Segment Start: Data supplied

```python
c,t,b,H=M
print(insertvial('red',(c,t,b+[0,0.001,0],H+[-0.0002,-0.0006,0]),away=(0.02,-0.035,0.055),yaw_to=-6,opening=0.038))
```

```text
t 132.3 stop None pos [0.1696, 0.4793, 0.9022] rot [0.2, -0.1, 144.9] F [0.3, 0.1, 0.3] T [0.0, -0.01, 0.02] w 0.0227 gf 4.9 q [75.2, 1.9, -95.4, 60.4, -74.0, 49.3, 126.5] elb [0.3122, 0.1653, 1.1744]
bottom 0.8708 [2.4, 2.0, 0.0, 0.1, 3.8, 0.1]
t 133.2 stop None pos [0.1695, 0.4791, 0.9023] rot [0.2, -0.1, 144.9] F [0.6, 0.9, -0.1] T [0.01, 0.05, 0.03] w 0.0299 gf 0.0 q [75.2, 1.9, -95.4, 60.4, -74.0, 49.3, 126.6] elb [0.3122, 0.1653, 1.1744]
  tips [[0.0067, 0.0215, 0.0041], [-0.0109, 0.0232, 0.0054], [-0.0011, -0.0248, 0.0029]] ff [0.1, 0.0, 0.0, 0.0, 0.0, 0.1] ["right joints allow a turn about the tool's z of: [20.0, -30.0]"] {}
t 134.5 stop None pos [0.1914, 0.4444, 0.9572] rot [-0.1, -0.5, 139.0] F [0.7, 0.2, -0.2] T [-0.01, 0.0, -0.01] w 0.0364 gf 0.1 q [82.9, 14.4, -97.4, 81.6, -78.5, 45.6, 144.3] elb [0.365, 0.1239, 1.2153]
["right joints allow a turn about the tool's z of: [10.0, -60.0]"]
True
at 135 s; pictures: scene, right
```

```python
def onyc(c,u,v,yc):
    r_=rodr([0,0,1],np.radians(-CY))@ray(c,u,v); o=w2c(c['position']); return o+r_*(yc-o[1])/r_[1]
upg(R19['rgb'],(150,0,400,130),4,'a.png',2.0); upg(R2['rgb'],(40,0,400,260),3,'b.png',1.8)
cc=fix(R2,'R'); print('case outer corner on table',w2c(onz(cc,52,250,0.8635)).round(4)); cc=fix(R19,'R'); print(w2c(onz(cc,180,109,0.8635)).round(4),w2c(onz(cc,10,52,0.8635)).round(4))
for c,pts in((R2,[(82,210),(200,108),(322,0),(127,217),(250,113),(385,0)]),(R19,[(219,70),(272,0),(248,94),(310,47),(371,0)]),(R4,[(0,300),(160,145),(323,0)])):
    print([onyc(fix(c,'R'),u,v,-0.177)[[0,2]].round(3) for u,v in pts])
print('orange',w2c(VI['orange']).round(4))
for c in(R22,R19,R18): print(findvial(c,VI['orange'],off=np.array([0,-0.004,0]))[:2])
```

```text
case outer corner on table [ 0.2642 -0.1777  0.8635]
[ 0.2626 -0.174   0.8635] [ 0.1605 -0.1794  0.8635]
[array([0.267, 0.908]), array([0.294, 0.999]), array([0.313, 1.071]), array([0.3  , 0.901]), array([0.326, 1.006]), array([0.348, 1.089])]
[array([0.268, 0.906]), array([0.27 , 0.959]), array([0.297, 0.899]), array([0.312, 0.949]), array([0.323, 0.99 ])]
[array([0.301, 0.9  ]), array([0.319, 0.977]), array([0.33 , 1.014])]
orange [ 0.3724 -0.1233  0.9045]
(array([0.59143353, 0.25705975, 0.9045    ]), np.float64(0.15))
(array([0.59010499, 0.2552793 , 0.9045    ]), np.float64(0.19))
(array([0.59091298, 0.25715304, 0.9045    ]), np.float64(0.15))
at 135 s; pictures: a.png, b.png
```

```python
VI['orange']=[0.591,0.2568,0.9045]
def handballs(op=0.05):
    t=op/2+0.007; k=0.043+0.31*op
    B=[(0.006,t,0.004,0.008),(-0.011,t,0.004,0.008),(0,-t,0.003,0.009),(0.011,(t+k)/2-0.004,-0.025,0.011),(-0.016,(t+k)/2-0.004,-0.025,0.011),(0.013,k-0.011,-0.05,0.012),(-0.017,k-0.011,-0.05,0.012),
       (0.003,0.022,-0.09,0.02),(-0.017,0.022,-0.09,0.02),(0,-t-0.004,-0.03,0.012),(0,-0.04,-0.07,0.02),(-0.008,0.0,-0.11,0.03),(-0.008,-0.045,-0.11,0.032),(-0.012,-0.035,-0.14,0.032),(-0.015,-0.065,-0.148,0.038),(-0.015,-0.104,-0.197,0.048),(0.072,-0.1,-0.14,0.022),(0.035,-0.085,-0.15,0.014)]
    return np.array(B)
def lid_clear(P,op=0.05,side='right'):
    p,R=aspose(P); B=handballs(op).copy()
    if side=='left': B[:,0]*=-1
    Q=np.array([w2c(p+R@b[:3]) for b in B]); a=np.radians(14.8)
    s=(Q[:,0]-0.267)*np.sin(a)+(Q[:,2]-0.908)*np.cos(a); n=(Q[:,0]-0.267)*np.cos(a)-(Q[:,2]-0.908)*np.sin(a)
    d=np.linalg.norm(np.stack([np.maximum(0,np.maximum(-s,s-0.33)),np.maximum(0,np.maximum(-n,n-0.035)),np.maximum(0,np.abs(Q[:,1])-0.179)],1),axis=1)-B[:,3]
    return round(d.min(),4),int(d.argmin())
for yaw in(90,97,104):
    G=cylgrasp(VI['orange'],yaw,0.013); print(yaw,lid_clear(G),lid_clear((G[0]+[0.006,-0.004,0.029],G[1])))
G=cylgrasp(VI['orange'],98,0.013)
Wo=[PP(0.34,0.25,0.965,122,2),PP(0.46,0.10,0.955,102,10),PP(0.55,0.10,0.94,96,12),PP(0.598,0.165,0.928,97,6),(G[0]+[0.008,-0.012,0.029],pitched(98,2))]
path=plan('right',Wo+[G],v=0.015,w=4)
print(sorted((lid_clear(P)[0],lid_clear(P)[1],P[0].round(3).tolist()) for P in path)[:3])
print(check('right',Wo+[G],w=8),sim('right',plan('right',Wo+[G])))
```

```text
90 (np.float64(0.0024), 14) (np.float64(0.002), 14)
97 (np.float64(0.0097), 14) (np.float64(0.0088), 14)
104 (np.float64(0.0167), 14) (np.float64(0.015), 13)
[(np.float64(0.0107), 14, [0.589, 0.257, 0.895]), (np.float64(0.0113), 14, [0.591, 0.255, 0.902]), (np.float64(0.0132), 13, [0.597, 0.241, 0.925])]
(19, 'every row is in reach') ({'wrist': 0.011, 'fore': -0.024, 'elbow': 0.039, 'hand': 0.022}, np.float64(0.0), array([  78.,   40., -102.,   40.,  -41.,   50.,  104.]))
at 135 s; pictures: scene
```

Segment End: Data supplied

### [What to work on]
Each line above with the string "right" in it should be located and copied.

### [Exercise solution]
  tips [[0.0067, 0.0215, 0.0041], [-0.0109, 0.0232, 0.0054], [-0.0011, -0.0248, 0.0029]] ff [0.1, 0.0, 0.0, 0.0, 0.0, 0.1] ["right joints allow a turn about the tool's z of: [20.0, -30.0]"] {}
["right joints allow a turn about the tool's z of: [10.0, -60.0]"]
at 135 s; pictures: scene, right
def lid_clear(P,op=0.05,side='right'):
path=plan('right',Wo+[G],v=0.015,w=4)
print(check('right',Wo+[G],w=8),sim('right',plan('right',Wo+[G])))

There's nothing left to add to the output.